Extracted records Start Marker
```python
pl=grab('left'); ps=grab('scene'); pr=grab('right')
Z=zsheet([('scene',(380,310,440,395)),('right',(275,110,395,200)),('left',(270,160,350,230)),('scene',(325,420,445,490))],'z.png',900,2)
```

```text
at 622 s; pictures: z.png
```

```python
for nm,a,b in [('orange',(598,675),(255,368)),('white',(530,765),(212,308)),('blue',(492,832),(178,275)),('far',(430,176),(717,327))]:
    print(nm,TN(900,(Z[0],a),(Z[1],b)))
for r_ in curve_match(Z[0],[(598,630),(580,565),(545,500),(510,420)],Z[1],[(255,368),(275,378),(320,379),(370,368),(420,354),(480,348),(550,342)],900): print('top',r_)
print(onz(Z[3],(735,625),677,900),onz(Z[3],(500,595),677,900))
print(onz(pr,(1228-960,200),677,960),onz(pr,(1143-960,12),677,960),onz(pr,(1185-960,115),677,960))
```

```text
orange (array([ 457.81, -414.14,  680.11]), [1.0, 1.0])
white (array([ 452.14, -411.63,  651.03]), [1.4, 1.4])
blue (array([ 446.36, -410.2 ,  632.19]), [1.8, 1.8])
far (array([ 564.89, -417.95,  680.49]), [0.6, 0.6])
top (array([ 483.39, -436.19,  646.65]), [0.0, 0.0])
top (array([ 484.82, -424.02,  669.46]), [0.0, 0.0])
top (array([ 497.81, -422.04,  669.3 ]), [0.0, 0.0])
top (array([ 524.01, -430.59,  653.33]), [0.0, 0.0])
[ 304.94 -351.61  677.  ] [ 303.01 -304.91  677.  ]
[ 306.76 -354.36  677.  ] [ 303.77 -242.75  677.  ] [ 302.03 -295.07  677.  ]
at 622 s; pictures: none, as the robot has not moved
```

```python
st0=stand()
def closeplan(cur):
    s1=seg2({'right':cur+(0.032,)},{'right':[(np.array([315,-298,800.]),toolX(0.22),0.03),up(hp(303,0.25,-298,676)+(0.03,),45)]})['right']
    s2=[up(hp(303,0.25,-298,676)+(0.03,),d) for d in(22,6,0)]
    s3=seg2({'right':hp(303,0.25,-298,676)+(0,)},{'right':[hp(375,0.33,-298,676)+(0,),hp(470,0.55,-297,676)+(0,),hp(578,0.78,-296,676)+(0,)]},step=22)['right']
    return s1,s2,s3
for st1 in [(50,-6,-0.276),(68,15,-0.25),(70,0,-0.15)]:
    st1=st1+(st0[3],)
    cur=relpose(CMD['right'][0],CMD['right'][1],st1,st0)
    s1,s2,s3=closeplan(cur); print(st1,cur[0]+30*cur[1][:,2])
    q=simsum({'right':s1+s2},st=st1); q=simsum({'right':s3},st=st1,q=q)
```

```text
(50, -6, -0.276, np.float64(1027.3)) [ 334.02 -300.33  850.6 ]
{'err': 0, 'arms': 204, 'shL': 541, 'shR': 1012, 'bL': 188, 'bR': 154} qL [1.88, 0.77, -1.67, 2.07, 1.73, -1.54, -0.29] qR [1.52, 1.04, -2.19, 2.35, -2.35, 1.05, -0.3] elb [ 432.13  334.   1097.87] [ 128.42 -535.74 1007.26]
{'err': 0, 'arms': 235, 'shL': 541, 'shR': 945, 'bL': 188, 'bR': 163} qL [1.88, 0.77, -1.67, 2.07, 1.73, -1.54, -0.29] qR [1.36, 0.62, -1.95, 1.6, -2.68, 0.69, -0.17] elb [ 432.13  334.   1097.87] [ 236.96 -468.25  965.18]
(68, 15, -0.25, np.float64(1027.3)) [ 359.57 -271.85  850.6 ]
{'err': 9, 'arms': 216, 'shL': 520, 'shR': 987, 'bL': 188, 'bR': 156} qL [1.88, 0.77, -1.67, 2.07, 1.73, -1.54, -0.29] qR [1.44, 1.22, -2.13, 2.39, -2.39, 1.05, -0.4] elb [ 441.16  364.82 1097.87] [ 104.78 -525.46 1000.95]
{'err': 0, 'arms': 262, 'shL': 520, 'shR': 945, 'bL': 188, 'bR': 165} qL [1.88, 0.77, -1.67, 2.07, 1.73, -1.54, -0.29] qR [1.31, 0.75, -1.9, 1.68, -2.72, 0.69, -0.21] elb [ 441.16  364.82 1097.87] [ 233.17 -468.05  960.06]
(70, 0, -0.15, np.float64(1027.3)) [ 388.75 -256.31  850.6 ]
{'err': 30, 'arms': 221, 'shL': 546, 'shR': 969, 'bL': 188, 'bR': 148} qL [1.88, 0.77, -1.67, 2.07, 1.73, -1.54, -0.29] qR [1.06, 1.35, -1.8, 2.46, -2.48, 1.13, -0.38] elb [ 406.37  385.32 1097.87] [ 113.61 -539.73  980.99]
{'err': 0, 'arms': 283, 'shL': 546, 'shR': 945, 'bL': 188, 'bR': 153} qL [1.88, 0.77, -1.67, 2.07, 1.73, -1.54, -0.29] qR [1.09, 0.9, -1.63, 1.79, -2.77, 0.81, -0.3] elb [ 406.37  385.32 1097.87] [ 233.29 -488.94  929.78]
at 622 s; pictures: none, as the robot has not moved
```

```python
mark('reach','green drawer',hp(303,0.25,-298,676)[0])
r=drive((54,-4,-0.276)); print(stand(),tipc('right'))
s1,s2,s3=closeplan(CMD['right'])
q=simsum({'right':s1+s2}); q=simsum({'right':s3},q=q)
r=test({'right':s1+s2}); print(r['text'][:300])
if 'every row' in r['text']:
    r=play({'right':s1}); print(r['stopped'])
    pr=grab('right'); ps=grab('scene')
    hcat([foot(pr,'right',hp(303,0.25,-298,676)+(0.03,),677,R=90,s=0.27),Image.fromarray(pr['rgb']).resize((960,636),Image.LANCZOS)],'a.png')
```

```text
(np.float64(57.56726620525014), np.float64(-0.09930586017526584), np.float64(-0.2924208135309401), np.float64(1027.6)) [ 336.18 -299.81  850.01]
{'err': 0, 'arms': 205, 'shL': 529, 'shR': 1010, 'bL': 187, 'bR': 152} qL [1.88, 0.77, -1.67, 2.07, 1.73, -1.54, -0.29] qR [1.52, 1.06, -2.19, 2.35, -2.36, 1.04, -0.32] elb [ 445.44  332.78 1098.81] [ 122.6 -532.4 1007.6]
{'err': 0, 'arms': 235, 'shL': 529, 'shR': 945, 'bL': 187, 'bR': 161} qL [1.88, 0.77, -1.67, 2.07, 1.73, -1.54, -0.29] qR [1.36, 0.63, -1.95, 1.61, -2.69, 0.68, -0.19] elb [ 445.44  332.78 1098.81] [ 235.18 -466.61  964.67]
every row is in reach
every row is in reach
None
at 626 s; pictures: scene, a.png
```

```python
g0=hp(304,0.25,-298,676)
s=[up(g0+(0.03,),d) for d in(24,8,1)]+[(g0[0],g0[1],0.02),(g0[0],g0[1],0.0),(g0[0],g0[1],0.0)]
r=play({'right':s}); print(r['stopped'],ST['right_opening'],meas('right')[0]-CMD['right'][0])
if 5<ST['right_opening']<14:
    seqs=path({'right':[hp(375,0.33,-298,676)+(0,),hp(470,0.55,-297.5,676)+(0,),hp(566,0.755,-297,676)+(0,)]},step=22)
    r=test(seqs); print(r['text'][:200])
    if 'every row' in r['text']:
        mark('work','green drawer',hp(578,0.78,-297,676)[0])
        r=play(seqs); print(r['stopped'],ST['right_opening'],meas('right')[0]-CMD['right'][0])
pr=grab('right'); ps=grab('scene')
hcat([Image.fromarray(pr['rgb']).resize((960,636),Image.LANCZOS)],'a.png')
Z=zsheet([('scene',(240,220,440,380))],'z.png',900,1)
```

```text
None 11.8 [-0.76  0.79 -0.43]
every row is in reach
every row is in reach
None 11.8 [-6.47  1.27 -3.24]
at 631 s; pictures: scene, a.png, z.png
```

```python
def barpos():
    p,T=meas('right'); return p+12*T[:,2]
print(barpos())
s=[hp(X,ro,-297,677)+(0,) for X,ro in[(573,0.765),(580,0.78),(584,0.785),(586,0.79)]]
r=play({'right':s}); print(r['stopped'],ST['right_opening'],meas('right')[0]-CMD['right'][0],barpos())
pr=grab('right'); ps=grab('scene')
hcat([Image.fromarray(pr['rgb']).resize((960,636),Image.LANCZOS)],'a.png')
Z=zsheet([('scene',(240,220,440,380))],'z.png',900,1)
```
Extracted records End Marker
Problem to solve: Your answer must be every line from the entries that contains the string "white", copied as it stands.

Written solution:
for nm,a,b in [('orange',(598,675),(255,368)),('white',(530,765),(212,308)),('blue',(492,832),(178,275)),('far',(430,176),(717,327))]:
white (array([ 452.14, -411.63,  651.03]), [1.4, 1.4])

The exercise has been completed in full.